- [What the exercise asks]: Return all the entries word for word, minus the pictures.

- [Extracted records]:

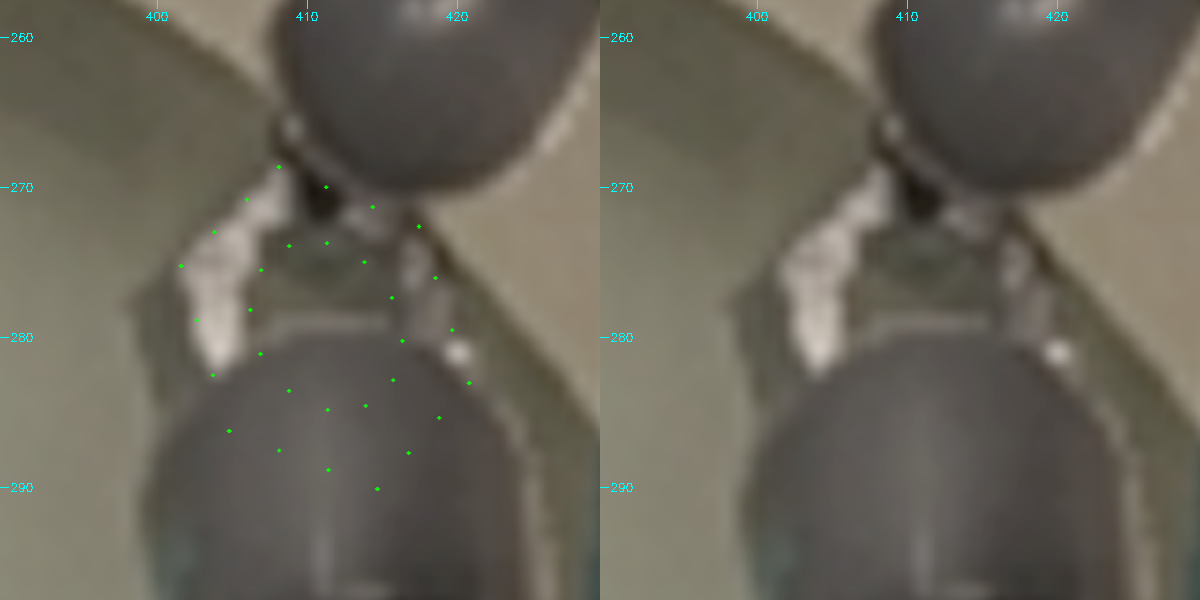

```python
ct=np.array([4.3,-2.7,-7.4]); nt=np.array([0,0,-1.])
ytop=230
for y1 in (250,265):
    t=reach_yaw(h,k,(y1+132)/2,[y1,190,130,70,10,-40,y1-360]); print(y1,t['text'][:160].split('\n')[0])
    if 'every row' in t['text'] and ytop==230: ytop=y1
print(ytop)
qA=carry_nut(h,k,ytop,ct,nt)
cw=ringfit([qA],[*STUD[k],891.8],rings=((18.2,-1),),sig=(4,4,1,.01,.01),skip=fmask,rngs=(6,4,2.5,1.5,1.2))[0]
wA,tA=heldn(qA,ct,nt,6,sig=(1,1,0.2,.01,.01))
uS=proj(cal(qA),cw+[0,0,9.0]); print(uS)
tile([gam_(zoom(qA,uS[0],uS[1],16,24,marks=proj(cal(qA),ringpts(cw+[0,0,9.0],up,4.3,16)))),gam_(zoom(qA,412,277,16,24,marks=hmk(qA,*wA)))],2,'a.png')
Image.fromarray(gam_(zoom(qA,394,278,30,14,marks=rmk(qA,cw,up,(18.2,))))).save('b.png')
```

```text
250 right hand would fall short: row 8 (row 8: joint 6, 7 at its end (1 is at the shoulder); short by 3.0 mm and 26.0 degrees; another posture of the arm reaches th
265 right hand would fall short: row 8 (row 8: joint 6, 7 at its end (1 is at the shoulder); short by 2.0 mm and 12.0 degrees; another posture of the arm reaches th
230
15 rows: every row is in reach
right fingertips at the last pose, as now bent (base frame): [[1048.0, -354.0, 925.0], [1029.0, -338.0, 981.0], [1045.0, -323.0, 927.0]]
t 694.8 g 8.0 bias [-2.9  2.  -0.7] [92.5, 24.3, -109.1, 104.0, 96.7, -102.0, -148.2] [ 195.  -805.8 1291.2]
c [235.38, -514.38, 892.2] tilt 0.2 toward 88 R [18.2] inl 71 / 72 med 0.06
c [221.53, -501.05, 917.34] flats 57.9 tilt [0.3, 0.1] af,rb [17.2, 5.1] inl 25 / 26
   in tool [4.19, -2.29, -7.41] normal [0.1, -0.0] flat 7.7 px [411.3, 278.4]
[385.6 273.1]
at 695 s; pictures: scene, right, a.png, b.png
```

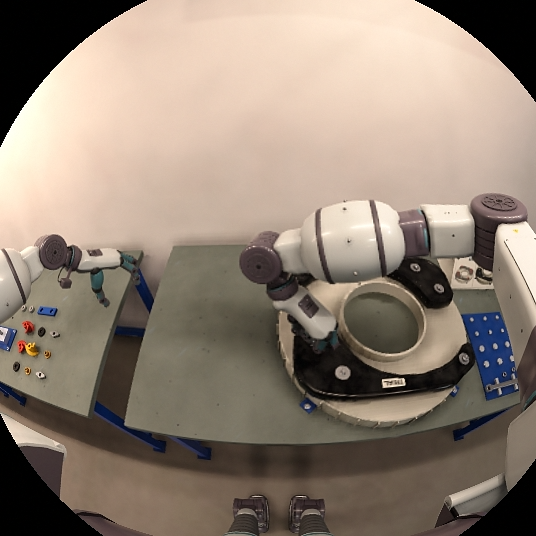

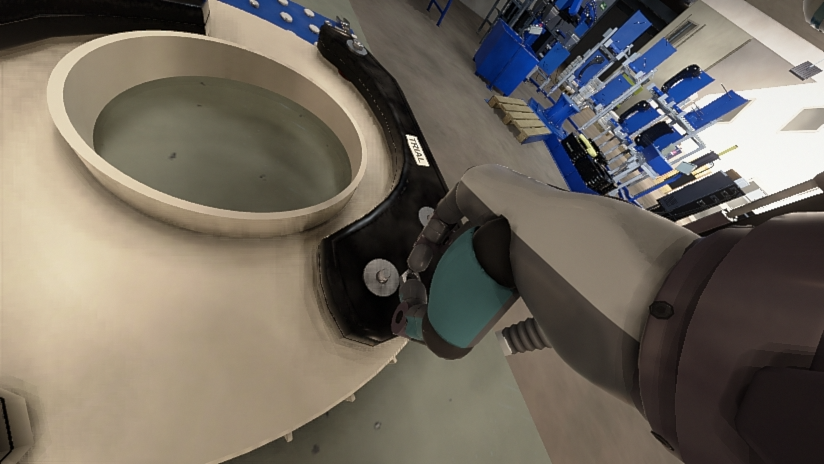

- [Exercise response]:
```python
ct=np.array([4.3,-2.7,-7.4]); nt=np.array([0,0,-1.])
ytop=230
for y1 in (250,265):
    t=reach_yaw(h,k,(y1+132)/2,[y1,190,130,70,10,-40,y1-360]); print(y1,t['text'][:160].split('\n')[0])
    if 'every row' in t['text'] and ytop==230: ytop=y1
print(ytop)
qA=carry_nut(h,k,ytop,ct,nt)
cw=ringfit([qA],[*STUD[k],891.8],rings=((18.2,-1),),sig=(4,4,1,.01,.01),skip=fmask,rngs=(6,4,2.5,1.5,1.2))[0]
wA,tA=heldn(qA,ct,nt,6,sig=(1,1,0.2,.01,.01))
uS=proj(cal(qA),cw+[0,0,9.0]); print(uS)
tile([gam_(zoom(qA,uS[0],uS[1],16,24,marks=proj(cal(qA),ringpts(cw+[0,0,9.0],up,4.3,16)))),gam_(zoom(qA,412,277,16,24,marks=hmk(qA,*wA)))],2,'a.png')
Image.fromarray(gam_(zoom(qA,394,278,30,14,marks=rmk(qA,cw,up,(18.2,))))).save('b.png')
```

```text
250 right hand would fall short: row 8 (row 8: joint 6, 7 at its end (1 is at the shoulder); short by 3.0 mm and 26.0 degrees; another posture of the arm reaches th
265 right hand would fall short: row 8 (row 8: joint 6, 7 at its end (1 is at the shoulder); short by 2.0 mm and 12.0 degrees; another posture of the arm reaches th
230
15 rows: every row is in reach
right fingertips at the last pose, as now bent (base frame): [[1048.0, -354.0, 925.0], [1029.0, -338.0, 981.0], [1045.0, -323.0, 927.0]]
t 694.8 g 8.0 bias [-2.9  2.  -0.7] [92.5, 24.3, -109.1, 104.0, 96.7, -102.0, -148.2] [ 195.  -805.8 1291.2]
c [235.38, -514.38, 892.2] tilt 0.2 toward 88 R [18.2] inl 71 / 72 med 0.06
c [221.53, -501.05, 917.34] flats 57.9 tilt [0.3, 0.1] af,rb [17.2, 5.1] inl 25 / 26
   in tool [4.19, -2.29, -7.41] normal [0.1, -0.0] flat 7.7 px [411.3, 278.4]
[385.6 273.1]
at 695 s; pictures: scene, right, a.png, b.png
```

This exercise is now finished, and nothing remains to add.